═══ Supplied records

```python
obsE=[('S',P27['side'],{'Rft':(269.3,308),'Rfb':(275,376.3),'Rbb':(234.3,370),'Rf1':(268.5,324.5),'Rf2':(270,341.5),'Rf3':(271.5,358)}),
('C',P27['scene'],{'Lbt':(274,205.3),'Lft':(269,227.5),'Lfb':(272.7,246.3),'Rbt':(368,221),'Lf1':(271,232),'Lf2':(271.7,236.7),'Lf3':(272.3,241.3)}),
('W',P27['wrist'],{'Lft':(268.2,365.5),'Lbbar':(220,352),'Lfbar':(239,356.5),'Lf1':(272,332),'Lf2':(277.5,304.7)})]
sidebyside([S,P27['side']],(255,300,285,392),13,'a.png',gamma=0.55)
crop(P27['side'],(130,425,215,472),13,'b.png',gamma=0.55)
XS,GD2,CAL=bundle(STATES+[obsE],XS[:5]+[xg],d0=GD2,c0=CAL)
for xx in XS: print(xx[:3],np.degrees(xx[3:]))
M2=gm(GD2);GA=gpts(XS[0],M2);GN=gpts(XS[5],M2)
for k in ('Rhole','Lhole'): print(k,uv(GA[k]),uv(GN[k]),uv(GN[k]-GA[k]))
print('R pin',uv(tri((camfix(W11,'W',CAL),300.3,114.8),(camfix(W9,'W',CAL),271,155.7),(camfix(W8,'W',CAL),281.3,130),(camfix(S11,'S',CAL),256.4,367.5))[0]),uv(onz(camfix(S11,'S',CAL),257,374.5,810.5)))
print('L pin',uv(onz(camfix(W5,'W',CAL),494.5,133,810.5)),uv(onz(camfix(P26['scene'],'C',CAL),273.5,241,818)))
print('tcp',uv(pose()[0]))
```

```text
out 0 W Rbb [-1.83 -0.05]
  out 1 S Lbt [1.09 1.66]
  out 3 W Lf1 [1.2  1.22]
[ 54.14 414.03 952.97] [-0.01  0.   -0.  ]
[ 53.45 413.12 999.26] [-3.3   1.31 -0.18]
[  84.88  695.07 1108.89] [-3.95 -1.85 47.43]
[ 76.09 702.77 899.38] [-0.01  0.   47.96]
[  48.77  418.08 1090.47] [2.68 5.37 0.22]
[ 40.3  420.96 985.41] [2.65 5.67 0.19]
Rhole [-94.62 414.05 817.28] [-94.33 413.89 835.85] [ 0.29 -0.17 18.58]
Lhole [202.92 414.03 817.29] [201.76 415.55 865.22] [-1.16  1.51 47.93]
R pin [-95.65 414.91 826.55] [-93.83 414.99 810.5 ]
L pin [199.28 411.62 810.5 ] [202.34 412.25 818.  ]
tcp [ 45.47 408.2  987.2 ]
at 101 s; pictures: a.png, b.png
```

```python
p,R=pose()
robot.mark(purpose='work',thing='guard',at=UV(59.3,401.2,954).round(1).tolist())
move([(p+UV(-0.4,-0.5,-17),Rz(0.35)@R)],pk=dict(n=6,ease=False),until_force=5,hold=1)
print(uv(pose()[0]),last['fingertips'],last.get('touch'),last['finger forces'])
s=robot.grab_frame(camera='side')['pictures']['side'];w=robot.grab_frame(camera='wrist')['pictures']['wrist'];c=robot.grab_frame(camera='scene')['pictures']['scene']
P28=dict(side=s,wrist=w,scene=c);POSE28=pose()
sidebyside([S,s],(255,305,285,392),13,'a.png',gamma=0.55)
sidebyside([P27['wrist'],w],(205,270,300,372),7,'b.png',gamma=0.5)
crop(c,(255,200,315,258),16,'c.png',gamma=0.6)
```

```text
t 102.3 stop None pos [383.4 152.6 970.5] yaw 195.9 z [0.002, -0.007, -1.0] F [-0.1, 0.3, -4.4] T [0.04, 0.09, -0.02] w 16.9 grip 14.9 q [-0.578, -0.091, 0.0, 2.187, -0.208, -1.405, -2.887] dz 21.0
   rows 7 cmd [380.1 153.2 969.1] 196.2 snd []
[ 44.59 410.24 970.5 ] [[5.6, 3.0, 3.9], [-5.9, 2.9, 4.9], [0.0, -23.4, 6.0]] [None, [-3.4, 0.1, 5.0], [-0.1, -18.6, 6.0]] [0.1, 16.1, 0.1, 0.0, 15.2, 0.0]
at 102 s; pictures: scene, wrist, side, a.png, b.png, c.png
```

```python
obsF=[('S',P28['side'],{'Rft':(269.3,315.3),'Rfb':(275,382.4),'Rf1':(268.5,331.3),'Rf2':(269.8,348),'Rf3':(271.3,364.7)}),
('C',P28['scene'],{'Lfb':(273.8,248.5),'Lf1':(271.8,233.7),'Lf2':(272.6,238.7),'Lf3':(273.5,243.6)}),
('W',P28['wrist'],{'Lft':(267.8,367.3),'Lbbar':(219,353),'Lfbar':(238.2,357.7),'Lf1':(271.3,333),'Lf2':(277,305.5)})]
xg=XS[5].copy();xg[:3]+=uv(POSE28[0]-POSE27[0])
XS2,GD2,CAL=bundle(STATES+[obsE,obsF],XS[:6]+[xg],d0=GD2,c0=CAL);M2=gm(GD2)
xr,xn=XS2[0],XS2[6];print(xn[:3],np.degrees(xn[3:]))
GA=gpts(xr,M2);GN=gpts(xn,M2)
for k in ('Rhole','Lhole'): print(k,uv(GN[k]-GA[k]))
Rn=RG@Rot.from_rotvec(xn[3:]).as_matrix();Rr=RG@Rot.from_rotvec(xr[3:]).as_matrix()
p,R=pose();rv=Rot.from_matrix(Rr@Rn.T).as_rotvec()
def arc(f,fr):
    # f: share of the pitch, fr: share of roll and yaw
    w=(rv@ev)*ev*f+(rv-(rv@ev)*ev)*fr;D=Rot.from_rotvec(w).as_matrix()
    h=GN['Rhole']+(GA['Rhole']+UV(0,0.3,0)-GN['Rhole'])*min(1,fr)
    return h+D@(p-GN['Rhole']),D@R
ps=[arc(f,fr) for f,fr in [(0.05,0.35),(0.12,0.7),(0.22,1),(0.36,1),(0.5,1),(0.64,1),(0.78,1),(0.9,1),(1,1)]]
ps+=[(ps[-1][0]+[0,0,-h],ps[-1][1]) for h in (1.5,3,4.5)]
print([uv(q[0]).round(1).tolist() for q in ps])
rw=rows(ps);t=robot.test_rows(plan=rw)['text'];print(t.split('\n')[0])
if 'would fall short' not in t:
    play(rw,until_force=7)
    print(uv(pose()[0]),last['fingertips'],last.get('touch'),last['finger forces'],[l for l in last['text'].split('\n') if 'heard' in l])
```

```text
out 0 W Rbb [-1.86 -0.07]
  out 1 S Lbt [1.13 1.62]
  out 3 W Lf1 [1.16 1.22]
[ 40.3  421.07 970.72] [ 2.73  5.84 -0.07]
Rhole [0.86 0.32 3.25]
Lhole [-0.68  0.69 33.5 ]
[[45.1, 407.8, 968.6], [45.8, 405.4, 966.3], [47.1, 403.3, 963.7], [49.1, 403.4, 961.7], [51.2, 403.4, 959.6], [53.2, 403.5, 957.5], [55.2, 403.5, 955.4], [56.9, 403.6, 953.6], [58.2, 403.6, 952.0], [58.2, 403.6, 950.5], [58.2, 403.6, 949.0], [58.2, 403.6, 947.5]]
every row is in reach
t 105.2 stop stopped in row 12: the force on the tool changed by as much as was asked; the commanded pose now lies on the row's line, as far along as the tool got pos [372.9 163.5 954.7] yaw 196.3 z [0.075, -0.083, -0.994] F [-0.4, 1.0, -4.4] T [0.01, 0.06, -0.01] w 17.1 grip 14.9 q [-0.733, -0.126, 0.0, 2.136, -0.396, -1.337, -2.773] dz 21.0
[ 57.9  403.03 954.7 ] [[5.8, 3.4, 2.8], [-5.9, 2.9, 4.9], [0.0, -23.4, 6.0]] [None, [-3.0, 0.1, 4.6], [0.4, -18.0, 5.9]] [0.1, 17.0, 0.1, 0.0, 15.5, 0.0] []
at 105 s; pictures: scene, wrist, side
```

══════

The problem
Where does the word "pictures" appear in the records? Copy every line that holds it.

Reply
at 101 s; pictures: a.png, b.png
s=robot.grab_frame(camera='side')['pictures']['side'];w=robot.grab_frame(camera='wrist')['pictures']['wrist'];c=robot.grab_frame(camera='scene')['pictures']['scene']
at 102 s; pictures: scene, wrist, side, a.png, b.png, c.png
at 105 s; pictures: scene, wrist, side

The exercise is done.